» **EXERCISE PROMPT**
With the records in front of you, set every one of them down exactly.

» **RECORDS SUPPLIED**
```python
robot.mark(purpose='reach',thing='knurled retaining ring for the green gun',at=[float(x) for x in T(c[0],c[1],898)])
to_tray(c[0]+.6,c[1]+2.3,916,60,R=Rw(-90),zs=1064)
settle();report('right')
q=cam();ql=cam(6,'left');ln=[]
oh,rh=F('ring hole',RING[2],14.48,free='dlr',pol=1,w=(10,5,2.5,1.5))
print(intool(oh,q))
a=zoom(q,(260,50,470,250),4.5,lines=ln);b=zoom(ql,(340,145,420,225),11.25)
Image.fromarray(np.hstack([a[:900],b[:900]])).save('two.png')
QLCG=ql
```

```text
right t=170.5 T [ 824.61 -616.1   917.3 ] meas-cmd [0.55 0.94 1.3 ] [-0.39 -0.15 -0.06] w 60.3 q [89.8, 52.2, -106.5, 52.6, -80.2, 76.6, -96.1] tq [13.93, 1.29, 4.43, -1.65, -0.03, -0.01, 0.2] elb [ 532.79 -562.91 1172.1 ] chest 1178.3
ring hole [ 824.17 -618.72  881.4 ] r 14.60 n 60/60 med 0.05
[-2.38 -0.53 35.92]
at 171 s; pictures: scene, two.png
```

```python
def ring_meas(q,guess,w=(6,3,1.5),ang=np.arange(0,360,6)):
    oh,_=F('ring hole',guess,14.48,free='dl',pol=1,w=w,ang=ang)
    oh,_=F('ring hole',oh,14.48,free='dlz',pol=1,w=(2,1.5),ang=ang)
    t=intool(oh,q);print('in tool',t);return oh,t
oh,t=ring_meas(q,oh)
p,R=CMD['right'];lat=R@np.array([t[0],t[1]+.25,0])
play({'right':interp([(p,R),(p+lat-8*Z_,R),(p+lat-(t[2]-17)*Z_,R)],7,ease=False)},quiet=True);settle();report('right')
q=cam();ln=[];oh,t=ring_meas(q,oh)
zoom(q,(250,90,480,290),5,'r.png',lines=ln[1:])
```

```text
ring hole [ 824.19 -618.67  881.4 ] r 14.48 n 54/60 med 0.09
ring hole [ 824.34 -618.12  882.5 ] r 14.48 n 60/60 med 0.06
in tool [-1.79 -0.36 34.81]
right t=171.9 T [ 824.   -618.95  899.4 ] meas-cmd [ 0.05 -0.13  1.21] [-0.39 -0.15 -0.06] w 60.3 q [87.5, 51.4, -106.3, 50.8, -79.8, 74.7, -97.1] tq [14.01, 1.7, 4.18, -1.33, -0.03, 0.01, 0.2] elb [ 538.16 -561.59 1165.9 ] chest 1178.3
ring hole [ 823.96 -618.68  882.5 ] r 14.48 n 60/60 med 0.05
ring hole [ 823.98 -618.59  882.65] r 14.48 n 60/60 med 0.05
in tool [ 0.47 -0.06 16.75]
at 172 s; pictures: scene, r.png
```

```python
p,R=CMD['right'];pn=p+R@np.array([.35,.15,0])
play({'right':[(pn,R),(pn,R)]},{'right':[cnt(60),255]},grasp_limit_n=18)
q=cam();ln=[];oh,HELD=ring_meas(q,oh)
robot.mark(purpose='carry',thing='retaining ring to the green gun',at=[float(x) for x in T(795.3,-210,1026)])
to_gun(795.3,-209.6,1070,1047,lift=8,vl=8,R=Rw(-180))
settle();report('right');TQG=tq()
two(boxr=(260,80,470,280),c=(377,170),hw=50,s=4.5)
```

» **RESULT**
```python
robot.mark(purpose='reach',thing='knurled retaining ring for the green gun',at=[float(x) for x in T(c[0],c[1],898)])
to_tray(c[0]+.6,c[1]+2.3,916,60,R=Rw(-90),zs=1064)
settle();report('right')
q=cam();ql=cam(6,'left');ln=[]
oh,rh=F('ring hole',RING[2],14.48,free='dlr',pol=1,w=(10,5,2.5,1.5))
print(intool(oh,q))
a=zoom(q,(260,50,470,250),4.5,lines=ln);b=zoom(ql,(340,145,420,225),11.25)
Image.fromarray(np.hstack([a[:900],b[:900]])).save('two.png')
QLCG=ql
```

```text
right t=170.5 T [ 824.61 -616.1   917.3 ] meas-cmd [0.55 0.94 1.3 ] [-0.39 -0.15 -0.06] w 60.3 q [89.8, 52.2, -106.5, 52.6, -80.2, 76.6, -96.1] tq [13.93, 1.29, 4.43, -1.65, -0.03, -0.01, 0.2] elb [ 532.79 -562.91 1172.1 ] chest 1178.3
ring hole [ 824.17 -618.72  881.4 ] r 14.60 n 60/60 med 0.05
[-2.38 -0.53 35.92]
at 171 s; pictures: scene, two.png
```

```python
def ring_meas(q,guess,w=(6,3,1.5),ang=np.arange(0,360,6)):
    oh,_=F('ring hole',guess,14.48,free='dl',pol=1,w=w,ang=ang)
    oh,_=F('ring hole',oh,14.48,free='dlz',pol=1,w=(2,1.5),ang=ang)
    t=intool(oh,q);print('in tool',t);return oh,t
oh,t=ring_meas(q,oh)
p,R=CMD['right'];lat=R@np.array([t[0],t[1]+.25,0])
play({'right':interp([(p,R),(p+lat-8*Z_,R),(p+lat-(t[2]-17)*Z_,R)],7,ease=False)},quiet=True);settle();report('right')
q=cam();ln=[];oh,t=ring_meas(q,oh)
zoom(q,(250,90,480,290),5,'r.png',lines=ln[1:])
```

```text
ring hole [ 824.19 -618.67  881.4 ] r 14.48 n 54/60 med 0.09
ring hole [ 824.34 -618.12  882.5 ] r 14.48 n 60/60 med 0.06
in tool [-1.79 -0.36 34.81]
right t=171.9 T [ 824.   -618.95  899.4 ] meas-cmd [ 0.05 -0.13  1.21] [-0.39 -0.15 -0.06] w 60.3 q [87.5, 51.4, -106.3, 50.8, -79.8, 74.7, -97.1] tq [14.01, 1.7, 4.18, -1.33, -0.03, 0.01, 0.2] elb [ 538.16 -561.59 1165.9 ] chest 1178.3
ring hole [ 823.96 -618.68  882.5 ] r 14.48 n 60/60 med 0.05
ring hole [ 823.98 -618.59  882.65] r 14.48 n 60/60 med 0.05
in tool [ 0.47 -0.06 16.75]
at 172 s; pictures: scene, r.png
```

```python
p,R=CMD['right'];pn=p+R@np.array([.35,.15,0])
play({'right':[(pn,R),(pn,R)]},{'right':[cnt(60),255]},grasp_limit_n=18)
q=cam();ln=[];oh,HELD=ring_meas(q,oh)
robot.mark(purpose='carry',thing='retaining ring to the green gun',at=[float(x) for x in T(795.3,-210,1026)])
to_gun(795.3,-209.6,1070,1047,lift=8,vl=8,R=Rw(-180))
settle();report('right');TQG=tq()
two(boxr=(260,80,470,280),c=(377,170),hw=50,s=4.5)
```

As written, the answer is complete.